@Bastethotep #109606
My childhood was in the 1950s and 1960s. I thought nearly everyone got married and had children. I did hear of old maids and confirmed bachelors, but they are not common. I assumed I would get married, but I never did.
When I turned thirty, the guy turned serious on the first date. When he was driving me back home, he told me he thought five children would be good number for a family. (He knew my age, so I thought that’s roughly a baby every two years.) Near the end of the date, he asked me if I ever been engaged. I told him no and he smiled a big smile, then said “You’ll enjoy it!” I thought I’d give him a chance and went on a few dates with me. I should have screamed at him when he bought a six pact of beer and opened up a can while driving down a busy road on a Saturday night.
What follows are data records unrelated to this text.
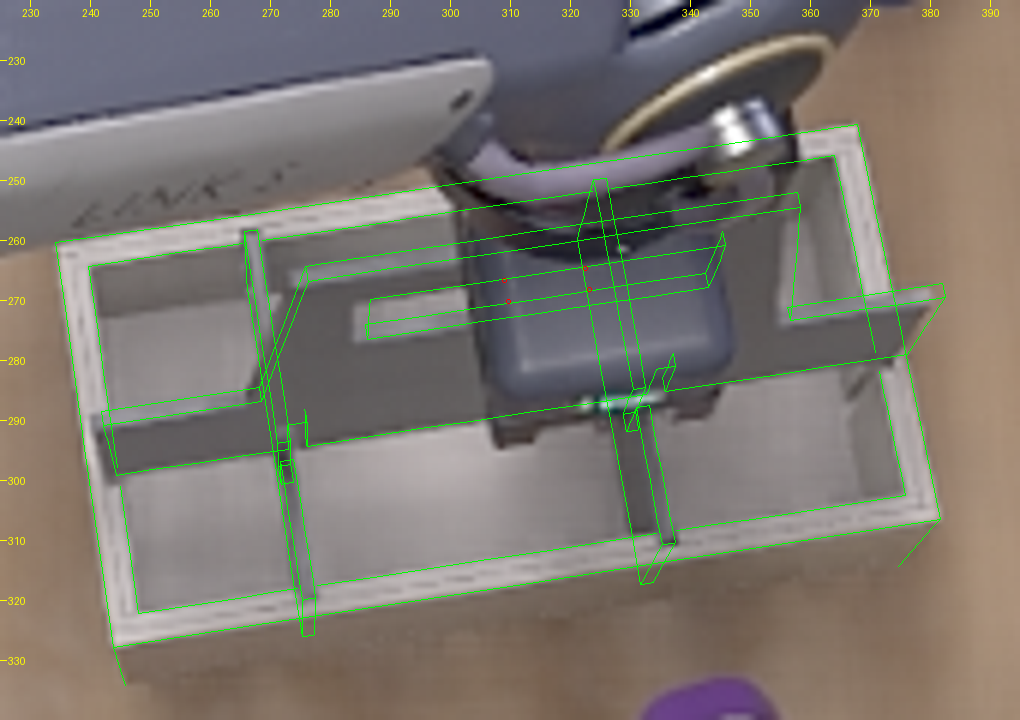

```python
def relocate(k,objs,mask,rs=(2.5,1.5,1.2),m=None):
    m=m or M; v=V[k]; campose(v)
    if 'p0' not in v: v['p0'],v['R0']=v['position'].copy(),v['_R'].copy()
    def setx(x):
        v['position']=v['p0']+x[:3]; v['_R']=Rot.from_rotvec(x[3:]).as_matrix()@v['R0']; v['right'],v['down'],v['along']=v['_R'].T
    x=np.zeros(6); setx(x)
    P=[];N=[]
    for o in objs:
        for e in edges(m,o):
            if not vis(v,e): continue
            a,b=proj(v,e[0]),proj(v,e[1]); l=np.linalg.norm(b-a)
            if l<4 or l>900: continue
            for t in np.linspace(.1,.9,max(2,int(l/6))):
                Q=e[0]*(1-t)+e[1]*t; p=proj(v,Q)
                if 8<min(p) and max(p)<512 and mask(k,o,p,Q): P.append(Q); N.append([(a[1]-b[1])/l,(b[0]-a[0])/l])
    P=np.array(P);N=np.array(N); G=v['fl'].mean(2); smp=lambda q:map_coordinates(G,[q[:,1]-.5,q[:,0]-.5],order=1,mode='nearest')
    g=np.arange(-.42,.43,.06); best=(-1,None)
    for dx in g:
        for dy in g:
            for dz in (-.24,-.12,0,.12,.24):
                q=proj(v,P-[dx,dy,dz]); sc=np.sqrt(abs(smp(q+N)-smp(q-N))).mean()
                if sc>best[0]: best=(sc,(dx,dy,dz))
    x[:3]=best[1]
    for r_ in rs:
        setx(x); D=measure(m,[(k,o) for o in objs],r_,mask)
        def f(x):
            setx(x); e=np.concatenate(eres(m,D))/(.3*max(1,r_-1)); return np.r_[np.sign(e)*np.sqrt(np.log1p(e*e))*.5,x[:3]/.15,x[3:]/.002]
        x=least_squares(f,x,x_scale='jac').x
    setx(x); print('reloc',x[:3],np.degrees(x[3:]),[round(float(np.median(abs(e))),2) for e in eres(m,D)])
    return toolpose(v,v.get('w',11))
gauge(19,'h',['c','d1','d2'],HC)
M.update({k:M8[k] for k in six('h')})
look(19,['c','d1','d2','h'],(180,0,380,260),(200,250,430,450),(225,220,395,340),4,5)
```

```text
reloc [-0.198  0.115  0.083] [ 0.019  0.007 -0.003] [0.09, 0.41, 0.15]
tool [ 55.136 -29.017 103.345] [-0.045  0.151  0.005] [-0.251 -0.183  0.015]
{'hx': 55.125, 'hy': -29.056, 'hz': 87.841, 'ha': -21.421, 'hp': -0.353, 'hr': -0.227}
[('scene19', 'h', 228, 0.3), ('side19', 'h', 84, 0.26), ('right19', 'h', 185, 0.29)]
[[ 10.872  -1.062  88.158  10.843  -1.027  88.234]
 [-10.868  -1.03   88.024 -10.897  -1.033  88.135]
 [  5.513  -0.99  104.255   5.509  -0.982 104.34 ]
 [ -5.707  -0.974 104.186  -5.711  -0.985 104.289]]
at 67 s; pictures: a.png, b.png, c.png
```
After a month of our first date, he phoned me to ask me about my feelings for him. I told him that I had no romantic feelings for him. He was devastated. He told me that he broke up with an another girl so that he could concentrate on me. He said, “Not being married and not having a family is no way to live!”
In the 1970s, George Gilder wrote about men needing to get married and have families. Without marriage and family, men turned into violent and self-destructive “naked nomads.” Women have to marry and have children. They must be homemakers to save men and civilization. I like to give men more credit myself.
The Left does not hate marriage; it believes people shouldn’t be shoehorned into roles that uncomfortable for them. If Root were Duggar version Christian, he would have never divorced his first wife.